Comparing flp protein to other well-characterized S. aureus surface proteins provides context for its potential as a research and therapeutic target:
Structural Comparison:
Analyze domain organization and functional motifs
Compare surface accessibility of potential epitopes
Evaluate post-translational modifications
Expression Profile Analysis:
Functional Redundancy Assessment:
Investigate potential functional overlap with other proteins
Create multiple knockout strains to identify compensatory mechanisms
Test combination therapies targeting multiple surface proteins
Comparative Immunization Studies:
Evaluate protective efficacy of individual proteins
Test combination vaccines for synergistic protection
Compare antibody functionality against different target proteins
Therapeutic Accessibility:
These comparative analyses can help position flp protein within the broader context of S. aureus surface proteins and inform its potential utility as a research and therapeutic target.

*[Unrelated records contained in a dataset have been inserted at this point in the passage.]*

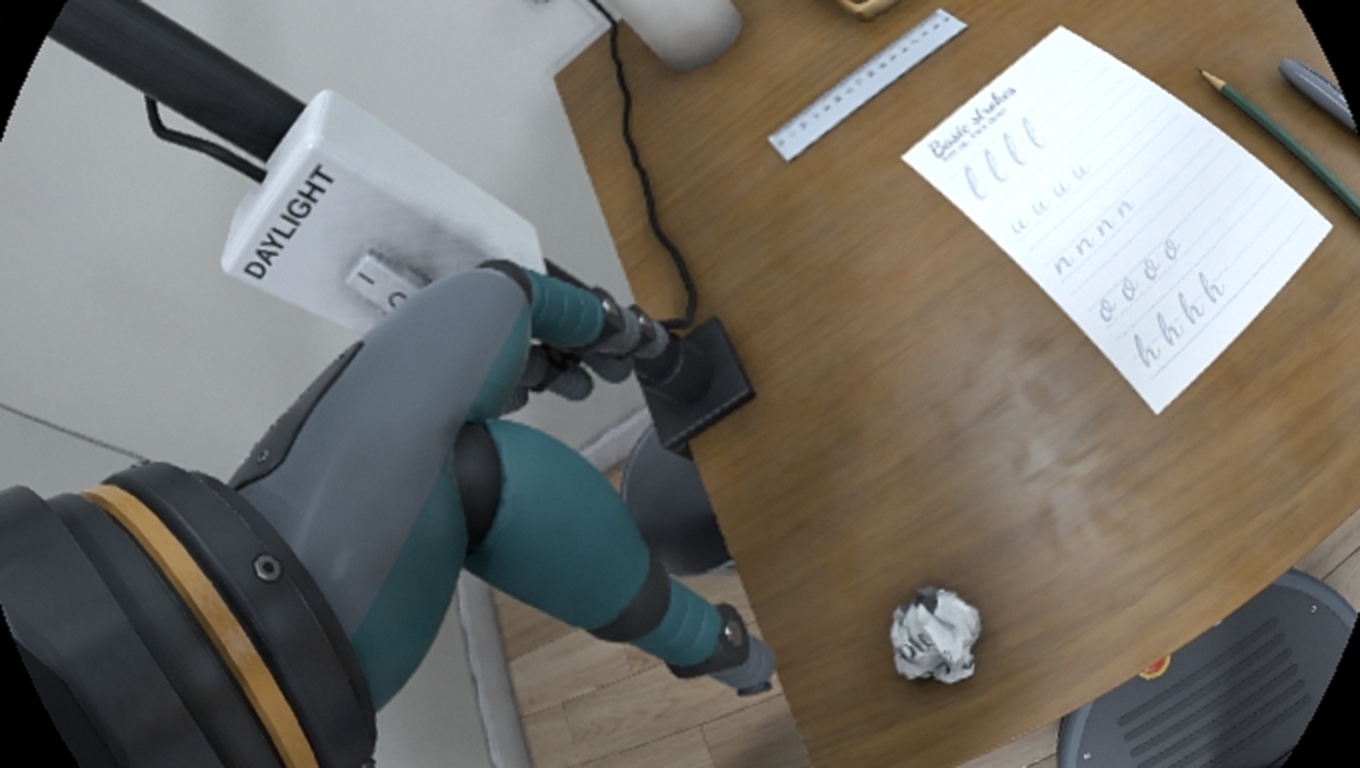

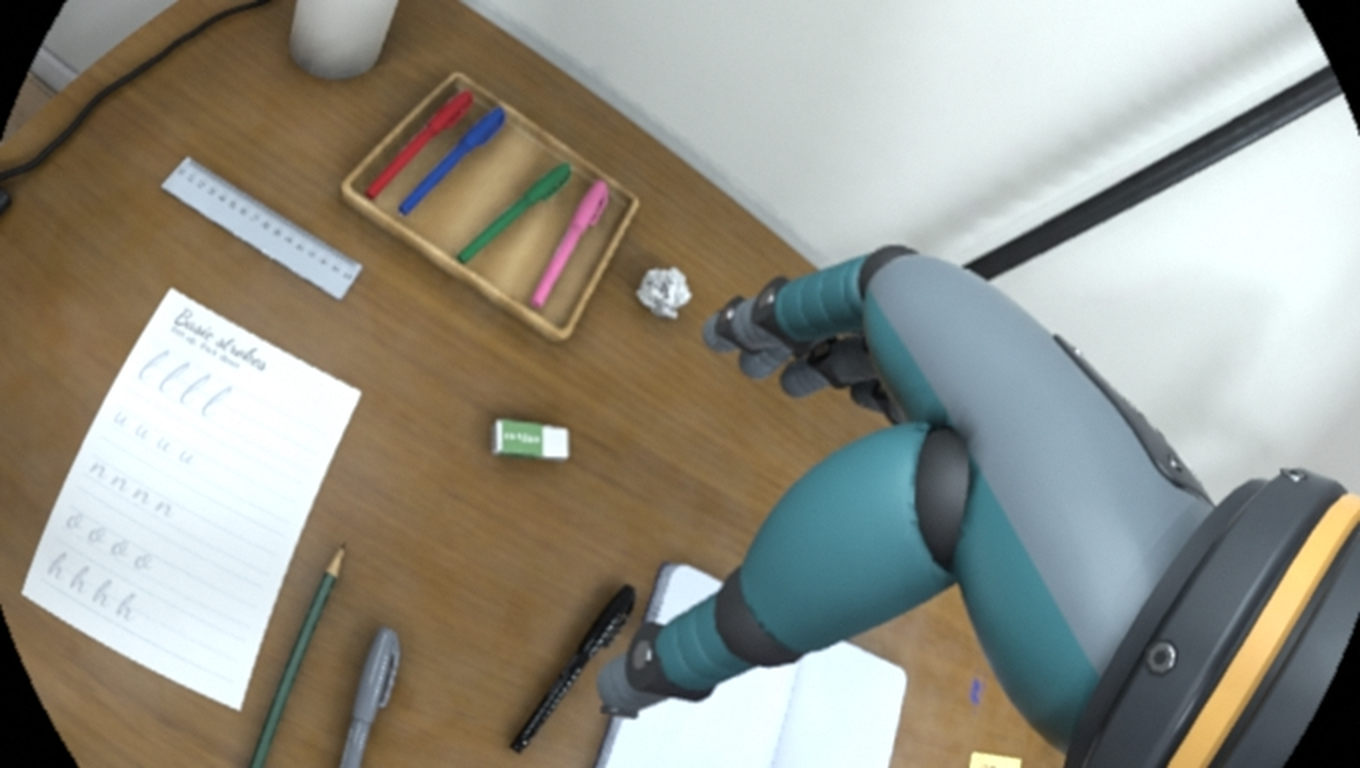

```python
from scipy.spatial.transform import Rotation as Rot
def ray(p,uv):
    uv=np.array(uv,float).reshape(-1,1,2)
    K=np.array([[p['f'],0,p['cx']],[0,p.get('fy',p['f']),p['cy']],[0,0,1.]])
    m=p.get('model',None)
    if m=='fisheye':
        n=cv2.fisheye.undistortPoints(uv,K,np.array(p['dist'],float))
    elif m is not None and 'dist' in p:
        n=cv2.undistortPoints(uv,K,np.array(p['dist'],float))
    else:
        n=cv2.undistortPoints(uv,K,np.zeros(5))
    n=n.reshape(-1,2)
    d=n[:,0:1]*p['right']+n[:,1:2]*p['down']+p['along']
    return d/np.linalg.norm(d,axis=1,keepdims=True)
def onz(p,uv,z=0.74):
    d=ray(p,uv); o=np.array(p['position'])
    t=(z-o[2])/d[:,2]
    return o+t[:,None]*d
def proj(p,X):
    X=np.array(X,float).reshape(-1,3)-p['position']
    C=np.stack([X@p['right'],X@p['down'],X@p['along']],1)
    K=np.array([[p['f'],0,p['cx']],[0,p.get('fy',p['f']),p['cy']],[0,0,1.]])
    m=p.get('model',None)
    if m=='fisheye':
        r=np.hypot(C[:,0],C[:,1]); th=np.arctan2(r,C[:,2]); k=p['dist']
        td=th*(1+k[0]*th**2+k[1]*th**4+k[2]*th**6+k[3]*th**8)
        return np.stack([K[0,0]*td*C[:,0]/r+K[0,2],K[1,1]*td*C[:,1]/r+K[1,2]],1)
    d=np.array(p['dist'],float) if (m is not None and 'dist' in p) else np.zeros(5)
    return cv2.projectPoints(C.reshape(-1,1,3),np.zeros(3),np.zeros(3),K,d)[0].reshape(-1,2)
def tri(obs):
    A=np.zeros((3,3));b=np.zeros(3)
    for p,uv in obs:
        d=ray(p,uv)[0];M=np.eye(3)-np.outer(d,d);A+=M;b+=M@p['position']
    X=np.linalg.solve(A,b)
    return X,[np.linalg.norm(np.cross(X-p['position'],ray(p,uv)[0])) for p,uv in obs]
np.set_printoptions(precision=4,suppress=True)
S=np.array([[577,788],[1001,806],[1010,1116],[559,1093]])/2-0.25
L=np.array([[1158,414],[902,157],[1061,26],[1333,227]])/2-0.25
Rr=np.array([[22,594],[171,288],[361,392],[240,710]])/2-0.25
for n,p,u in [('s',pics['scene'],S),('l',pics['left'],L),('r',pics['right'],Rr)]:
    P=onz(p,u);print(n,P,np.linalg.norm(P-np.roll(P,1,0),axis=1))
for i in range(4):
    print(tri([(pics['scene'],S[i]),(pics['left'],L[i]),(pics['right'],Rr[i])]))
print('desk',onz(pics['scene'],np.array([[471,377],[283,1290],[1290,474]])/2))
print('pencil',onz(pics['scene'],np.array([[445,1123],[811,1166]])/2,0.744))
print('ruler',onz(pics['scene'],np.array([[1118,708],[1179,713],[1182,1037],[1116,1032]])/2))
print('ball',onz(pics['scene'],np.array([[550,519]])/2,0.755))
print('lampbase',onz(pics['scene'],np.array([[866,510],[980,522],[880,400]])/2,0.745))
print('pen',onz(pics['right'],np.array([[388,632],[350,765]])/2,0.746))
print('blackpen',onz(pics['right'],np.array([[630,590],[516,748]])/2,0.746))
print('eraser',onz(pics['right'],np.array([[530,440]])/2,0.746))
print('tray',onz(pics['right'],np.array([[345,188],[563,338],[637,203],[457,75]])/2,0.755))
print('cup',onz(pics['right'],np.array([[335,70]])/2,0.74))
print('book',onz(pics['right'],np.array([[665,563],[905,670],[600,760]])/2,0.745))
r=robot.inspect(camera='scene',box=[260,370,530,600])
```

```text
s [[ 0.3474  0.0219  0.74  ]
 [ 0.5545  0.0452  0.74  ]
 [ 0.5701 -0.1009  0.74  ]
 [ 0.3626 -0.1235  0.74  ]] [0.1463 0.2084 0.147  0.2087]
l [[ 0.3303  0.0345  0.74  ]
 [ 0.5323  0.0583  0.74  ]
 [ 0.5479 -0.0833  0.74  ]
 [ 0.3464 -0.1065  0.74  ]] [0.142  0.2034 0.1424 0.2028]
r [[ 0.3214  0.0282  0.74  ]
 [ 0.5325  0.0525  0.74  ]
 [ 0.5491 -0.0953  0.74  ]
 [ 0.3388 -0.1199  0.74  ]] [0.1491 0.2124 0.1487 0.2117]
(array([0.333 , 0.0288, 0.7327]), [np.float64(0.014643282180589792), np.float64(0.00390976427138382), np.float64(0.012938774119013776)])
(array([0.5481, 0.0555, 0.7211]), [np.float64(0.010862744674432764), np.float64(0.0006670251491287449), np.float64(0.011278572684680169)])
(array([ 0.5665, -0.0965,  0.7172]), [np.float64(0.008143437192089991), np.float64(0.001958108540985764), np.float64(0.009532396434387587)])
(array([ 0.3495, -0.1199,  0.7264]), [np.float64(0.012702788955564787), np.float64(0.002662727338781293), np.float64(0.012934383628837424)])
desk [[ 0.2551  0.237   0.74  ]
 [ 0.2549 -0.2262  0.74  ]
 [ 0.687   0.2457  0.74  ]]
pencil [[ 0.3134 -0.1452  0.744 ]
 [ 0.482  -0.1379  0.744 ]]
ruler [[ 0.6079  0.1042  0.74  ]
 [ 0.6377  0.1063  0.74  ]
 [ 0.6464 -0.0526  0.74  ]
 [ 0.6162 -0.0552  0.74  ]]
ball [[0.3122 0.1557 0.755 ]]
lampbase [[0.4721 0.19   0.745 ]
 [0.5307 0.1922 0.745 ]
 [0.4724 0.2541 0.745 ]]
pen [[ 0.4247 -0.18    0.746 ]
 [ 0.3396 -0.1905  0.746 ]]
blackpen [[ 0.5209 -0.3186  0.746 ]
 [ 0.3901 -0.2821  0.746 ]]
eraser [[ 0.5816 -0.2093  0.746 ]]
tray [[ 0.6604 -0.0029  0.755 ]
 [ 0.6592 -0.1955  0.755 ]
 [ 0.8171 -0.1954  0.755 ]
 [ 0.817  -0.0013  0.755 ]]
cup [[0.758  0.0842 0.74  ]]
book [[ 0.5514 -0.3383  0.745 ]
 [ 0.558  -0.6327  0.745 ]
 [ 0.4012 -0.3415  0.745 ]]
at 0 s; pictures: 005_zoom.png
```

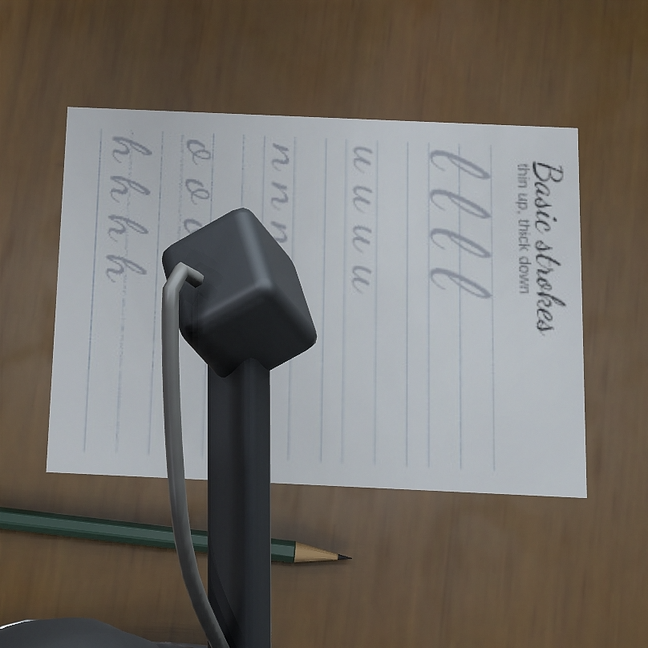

To thoroughly characterize recombinant flp protein structure and function, researchers should employ a range of advanced analytical techniques:
X-ray Crystallography:
Provides atomic-level resolution of protein structure
Requires successful crystallization of purified flp protein
May reveal functional domains and potential binding sites
Can be challenging for membrane-associated proteins
Nuclear Magnetic Resonance (NMR) Spectroscopy:
Enables solution structure determination
Provides insights into protein dynamics
Can identify regions involved in binding interactions
May be limited by protein size (flp at 498 aa may require domain-by-domain analysis)
Cryo-Electron Microscopy (Cryo-EM):
Allows visualization of protein structure without crystallization
Particularly useful for larger protein complexes
Can capture different conformational states
Hydrogen-Deuterium Exchange Mass Spectrometry (HDX-MS):
Surface Plasmon Resonance (SPR):
Measures real-time binding kinetics with potential interaction partners
Determines association/dissociation rates and binding affinities
Can screen multiple potential binding partners efficiently
Isothermal Titration Calorimetry (ITC):
Provides thermodynamic parameters of binding interactions
Determines binding stoichiometry, affinity, and enthalpy changes
Requires no protein modification or immobilization
Microscale Thermophoresis (MST):
Detects interactions based on changes in thermophoretic mobility
Requires minimal protein amounts
Works in near-native conditions
Protein-Lipid Interaction Analysis:
Liposome binding assays
Monolayer insertion measurements
Particularly relevant if flp has membrane-associated functions
Super-Resolution Microscopy:
Visualizes flp localization on bacterial surface with nanometer precision
Techniques such as STORM, PALM, or STED provide resolution beyond diffraction limit
Can track dynamic processes in living cells
Single-Molecule Tracking:
Follows individual protein molecules in real-time
Reveals heterogeneity in behavior not apparent in bulk measurements
Can identify transient interactions
Correlative Light and Electron Microscopy (CLEM):
Combines fluorescence localization with ultrastructural context
Particularly useful for understanding flp's location in bacterial architecture
Integrating data from these complementary techniques will provide a comprehensive understanding of flp protein structure and function, informing its potential applications in research and therapeutic development.